Analysis

A case for compensation

Professor Saibaba's recent acquittal of UAPA charges raises questions about remedies for unjust incarceration

“The High Court judgement doesn’t just acquit Professor Saibaba, it indicts as well,” said Senior Advocate Mihir Desai. The lawyer was speaking to the Supreme Court Observer’s Sushovan Patnaik for a feature on Professor G.N. Saibaba’s recent acquittal by the Nagpur Bench of the Bombay High Court. “The tenor of the judgement suggests that he was falsely implicated,” Desai said, “If that is the case, why shouldn’t action be taken against the police, those who investigated the case?”

Action against the police and compensation for victims of unjust incarceration might come across as wishful thinking in a criminal justice system where acquittal is gratefully accepted as the endpoint of an attritional legal battle. Saibaba and his five co-accused, for instance, were in jail for more than a decade under UAPA charges. (“People go mad in there,” Saibaba said in an interview with SCO, “By the time they get judgement, by the time they are acquitted, it’s too late—precious years are forever lost.”)

Article 14(6) of the International Covenant on Civil and Political Rights, which India has ratified, provides for compensation according to law for persons who have suffered as a result of “miscarriage of justice.” In 2006, the United Nations Human Rights Committee had asked countries to enact legislation to ensure that compensation in such cases is paid “within a reasonable period of time.”

In India, there has been some conversation but little follow through. In its 277th report, published in 2018, the Law Commission recommended amendments to the Code of Criminal Procedure (CrPC) to account for malicious prosecution and the setting up of a Special Court to look at such cases. Some of the factors suggested by the Commission to determine the compensation amount included: length of incarceration and severity of the punishment; loss of health, income and livelihood; the reputational, psychological and emotional harm caused.

These suggestions were incorporated in a private member bill that was introduced in Parliament in 2023. They are missing from the Bharatiya Nagarik Suraksha Sanhita which will replace the CrPC from this July.

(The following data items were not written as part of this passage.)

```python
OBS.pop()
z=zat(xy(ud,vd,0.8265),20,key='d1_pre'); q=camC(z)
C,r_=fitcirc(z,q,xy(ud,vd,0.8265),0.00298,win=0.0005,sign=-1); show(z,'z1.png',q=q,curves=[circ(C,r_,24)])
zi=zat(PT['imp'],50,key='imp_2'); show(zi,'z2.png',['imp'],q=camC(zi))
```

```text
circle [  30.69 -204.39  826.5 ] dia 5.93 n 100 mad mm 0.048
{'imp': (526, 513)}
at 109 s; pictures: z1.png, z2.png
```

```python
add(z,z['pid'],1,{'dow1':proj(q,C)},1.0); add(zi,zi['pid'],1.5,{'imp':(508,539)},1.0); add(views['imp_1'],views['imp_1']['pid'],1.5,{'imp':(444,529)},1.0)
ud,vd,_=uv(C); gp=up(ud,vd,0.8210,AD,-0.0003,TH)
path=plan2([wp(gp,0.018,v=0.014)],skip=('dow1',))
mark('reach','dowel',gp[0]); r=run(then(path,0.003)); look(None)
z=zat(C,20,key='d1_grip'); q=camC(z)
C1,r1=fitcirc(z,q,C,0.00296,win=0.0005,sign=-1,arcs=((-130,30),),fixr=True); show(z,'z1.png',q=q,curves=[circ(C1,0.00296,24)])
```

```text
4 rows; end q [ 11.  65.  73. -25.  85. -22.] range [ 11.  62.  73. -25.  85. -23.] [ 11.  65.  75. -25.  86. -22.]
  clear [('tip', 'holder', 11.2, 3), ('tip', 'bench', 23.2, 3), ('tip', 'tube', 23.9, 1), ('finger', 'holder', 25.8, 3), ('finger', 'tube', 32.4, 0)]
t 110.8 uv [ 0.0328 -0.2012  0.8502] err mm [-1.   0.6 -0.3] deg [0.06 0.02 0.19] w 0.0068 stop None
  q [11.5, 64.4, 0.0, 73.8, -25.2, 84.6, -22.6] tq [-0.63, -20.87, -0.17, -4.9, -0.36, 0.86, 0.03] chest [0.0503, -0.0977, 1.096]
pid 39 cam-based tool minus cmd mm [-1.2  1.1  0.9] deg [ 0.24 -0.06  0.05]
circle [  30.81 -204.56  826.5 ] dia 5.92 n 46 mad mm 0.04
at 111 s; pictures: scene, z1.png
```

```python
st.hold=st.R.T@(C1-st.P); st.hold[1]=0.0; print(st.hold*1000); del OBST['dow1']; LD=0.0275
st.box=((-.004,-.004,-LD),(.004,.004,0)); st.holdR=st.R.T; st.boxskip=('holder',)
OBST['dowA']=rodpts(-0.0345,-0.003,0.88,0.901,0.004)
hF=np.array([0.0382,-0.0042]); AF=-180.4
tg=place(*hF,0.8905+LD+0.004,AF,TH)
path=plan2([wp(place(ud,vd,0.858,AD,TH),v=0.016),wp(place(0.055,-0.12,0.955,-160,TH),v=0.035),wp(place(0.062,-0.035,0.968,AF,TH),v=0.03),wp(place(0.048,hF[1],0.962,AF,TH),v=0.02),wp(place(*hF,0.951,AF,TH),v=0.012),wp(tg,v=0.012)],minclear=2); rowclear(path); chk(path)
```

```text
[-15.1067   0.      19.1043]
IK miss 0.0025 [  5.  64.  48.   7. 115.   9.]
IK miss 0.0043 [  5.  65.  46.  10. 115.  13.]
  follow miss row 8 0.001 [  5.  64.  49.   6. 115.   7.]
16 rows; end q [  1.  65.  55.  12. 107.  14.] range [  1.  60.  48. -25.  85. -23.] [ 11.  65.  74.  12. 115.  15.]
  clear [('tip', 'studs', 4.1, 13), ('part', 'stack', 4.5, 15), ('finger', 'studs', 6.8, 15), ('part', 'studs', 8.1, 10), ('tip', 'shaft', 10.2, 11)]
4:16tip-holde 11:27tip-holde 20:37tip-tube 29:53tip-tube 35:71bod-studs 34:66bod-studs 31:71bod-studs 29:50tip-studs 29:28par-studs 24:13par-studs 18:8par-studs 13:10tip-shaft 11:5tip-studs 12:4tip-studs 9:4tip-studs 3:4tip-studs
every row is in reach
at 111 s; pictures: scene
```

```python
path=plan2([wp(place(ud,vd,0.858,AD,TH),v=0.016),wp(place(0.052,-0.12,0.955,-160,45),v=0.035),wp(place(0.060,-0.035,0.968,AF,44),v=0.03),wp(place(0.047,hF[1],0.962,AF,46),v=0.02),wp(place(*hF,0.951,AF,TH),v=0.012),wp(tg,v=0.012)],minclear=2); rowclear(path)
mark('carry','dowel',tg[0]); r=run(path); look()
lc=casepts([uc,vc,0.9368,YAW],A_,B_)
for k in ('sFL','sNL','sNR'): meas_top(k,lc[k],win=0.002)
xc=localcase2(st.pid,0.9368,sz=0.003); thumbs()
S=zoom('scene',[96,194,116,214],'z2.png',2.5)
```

Over the years, there have been instances of individuals approaching the courts in the case of wrongful prosecution. A well-publicised instance was the former ISRO scientist Nambi Narayanan being awarded ₹50 lakh by the Supreme Court after he was exonerated of espionage charges.

Suing for compensation feels like a luxury available to those with means or a public image to preserve. They have access to lawyers who can advise them on legal strategy and media management. But, often, people who are in jail on flimsy or trumped-up criminal charges come from marginalised sections of society. After going through the rigmarole of incarceration, trial and acquittal, the last thing they’d want is to make more rounds of courts and lawyers’ chambers. Filing and chasing writ petitions in the constitutional courts is a privilege for most.

Like the legislature and the executive, even the judiciary is somewhat reluctant to wade into the inconvenient waters of compensation for malicious prosecution. In 2022, a Supreme Court bench refused to entertain a PIL requesting the framing of guidelines, citing that it would amount to stepping on the shoes of the legislature. Tellingly, the bench also remarked that this framework could create complications since acquittals were based largely on technicalities and rarely on merit.

In his commentary on the Saibaba judgement for SCO, criminal lawyer Harsh Bora pointed out that “for all its detailed analysis, the High Court’s judgement remained silent on what this acquittal means for the criminal justice system.”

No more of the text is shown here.